Oracle’s president Charles Phillips was in London today hosting a discussion on Web 2.0 and Enterprise 2.0. Amongst a discussion that Dennis Howlett rightly categorizes as “interesting but not earth shattering” probably the most interesting news was that Oracle is in the process of setting up a dedicated Enterprise 2.0 sales force.
The new sales force will swing into action at the beginning of Oracle’s next financial year in June and will be tasked with turning customer interest in, and understanding of, the potential benefits of collaboration into working projects.
Duplicated across Oracle’s regions and reporting to the regional head, the Enterprise 2.0 sales team lead with the WebCenter platform for composite applications, as well as more traditional software products such as Oracle Portal and what was formerly Stellent content management software. Oracle’s Beehive next-generation collaboration platform will also be in the mix, although Charles was less forthcoming about the details of the new enterprise collaboration product.
What he did say is that the Enterprise 2.0 sales force will be made up of both BEA and Oracle sales and consulting experts and will make use of the Oracle Insight Program consulting service to analyze customers’ business processes to identify opportunities for the deployment of internal and external collaborative applications \.

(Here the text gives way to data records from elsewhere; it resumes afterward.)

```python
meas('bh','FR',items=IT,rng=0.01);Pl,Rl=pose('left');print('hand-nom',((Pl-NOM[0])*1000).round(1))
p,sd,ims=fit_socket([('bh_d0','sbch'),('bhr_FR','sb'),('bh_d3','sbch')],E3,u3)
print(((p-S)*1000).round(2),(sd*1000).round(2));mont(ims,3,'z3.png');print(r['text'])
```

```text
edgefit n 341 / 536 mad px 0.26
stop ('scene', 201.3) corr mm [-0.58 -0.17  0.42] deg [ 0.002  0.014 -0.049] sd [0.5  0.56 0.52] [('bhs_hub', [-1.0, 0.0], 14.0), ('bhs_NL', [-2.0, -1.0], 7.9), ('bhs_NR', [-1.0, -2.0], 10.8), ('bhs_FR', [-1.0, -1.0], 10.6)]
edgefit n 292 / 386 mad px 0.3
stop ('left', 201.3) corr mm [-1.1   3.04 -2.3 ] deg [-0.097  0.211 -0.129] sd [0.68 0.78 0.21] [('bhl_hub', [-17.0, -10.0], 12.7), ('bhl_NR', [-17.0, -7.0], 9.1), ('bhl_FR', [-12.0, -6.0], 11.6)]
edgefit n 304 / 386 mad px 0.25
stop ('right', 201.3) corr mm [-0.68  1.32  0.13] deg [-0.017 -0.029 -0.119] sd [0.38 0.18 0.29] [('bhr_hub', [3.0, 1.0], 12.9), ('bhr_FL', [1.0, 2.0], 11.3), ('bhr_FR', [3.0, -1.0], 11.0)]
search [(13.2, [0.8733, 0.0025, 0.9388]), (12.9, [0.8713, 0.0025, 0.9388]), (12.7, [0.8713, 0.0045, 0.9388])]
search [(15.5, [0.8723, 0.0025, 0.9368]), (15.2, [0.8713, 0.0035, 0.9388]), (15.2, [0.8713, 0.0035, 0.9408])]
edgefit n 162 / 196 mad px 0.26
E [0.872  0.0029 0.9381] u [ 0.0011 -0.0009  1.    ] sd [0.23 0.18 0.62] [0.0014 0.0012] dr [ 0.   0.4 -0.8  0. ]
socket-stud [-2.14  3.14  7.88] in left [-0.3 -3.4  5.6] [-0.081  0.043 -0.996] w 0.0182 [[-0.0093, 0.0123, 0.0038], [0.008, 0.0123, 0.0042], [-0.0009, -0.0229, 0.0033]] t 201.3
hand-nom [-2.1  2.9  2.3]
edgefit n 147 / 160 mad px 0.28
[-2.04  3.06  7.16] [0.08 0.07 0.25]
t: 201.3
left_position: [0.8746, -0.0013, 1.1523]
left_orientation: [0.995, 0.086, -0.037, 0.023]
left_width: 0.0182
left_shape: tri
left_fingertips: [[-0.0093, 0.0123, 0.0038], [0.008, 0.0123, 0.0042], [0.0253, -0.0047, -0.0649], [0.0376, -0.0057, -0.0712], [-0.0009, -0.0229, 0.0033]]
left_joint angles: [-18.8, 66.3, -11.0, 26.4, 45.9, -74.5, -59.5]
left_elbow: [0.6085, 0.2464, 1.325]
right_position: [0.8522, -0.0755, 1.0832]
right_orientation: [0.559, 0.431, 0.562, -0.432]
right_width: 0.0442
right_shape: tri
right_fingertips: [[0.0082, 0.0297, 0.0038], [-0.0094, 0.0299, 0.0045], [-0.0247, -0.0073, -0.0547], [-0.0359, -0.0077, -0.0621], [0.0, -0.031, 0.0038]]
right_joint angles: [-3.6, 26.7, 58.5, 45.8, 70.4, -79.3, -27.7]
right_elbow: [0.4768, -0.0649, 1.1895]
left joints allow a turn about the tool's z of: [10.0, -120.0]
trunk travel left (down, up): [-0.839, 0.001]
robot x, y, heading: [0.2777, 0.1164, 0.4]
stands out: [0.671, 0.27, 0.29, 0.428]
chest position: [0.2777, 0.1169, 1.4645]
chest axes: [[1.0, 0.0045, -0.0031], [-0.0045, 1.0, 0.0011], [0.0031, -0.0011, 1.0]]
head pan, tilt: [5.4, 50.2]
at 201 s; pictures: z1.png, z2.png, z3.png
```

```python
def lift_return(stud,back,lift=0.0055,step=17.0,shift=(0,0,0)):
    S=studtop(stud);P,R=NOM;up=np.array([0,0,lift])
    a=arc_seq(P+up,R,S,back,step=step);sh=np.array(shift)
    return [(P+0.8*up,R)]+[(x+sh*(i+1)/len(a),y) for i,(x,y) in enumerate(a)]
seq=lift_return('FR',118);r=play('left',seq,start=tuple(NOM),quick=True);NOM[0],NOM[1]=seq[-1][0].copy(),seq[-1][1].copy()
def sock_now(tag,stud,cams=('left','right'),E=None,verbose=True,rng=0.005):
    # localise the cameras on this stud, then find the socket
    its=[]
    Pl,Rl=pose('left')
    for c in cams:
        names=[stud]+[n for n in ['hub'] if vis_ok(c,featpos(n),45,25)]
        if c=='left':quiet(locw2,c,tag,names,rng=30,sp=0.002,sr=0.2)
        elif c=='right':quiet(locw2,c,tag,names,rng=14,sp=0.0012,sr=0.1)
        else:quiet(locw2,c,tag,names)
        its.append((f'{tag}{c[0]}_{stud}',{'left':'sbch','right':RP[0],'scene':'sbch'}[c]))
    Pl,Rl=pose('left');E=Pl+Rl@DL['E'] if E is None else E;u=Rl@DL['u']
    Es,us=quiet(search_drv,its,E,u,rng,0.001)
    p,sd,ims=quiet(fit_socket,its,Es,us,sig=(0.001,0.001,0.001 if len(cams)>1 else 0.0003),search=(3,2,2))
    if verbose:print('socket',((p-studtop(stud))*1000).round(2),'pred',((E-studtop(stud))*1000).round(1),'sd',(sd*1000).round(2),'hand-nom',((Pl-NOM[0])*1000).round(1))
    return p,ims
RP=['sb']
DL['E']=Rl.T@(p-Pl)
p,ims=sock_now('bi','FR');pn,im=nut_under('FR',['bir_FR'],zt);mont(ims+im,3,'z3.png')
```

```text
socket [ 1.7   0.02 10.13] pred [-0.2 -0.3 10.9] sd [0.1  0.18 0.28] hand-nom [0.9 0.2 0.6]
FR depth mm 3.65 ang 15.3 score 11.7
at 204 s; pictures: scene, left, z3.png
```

The sales force will engage with both business and IT managers and will have an eye on enabling enterprise-wide strategic adoption of collaborative software, although most of the obvious opportunities are likely to be departmental or focused on specific applications – such as CRM and SCM.
Charles Phillips noted that there is customer interest in Enterprise 2.0, but that a lot of education is still required to turn that into deployments. He said the question he asked customers is “are there groups of people you’d like to collaborate with more easily?”
Given that most companies are interested in the views of their customers and uncovering unfulfilled demand, the answer to that is invariably “yes”, but then the conversation has to move on to identifying business processes that can make use of collaborative technologies and examining use cases. That will be the role of the new sales force.
With customer deployments thin on the ground Charles also shared some details of how Oracle is making use of collaborative technologies. The company is currently working on a new collaborative environment for training partners on its product stack, for example, in recognition that given Oracle’s rapid rate of acquisitions it is difficult and expensive for partners to keep up to date – and difficult and expensive for Oracle to keep its partners up to date.
On the developer side there’s Oracle Mix, which sees the company extending its collaboration with the developer and user communities beyond its user trade shows, and providing an environment where it can quickly respond to customer feedback. Oracle is also using collaborative technologies within its internal developer and sales organizations to make it easier for employees to identify experts and expertise with the organization.
Kathleen recently noted that social enterprise or Enterprise 2.0 software is not a market in and of itself and that the market for internal applications is likely to be dominated by IBM and Microsoft given their dominance in traditional collaboration software. If Oracle is to crack this market, it probably does need to be more proactive about taking the Enterprise 2.0 message to existing and potential customers.
If we assume that Enterprise 2.0 is not a market, then a dedicated Enterprise 2.0 sales force is probably not a long-term strategy. In terms of identifying new collaborative application opportunities the market and pointing customers in the right direction, it does make sense, however.
What did come across in the conversation is that this is designed to be a practical and pragmatic approach that will hand-hold customers into Enterprise 2.0 adoption, rather than just slapping some 2.0 t-shirts on the sales team and sending them off on the back of the bandwagon.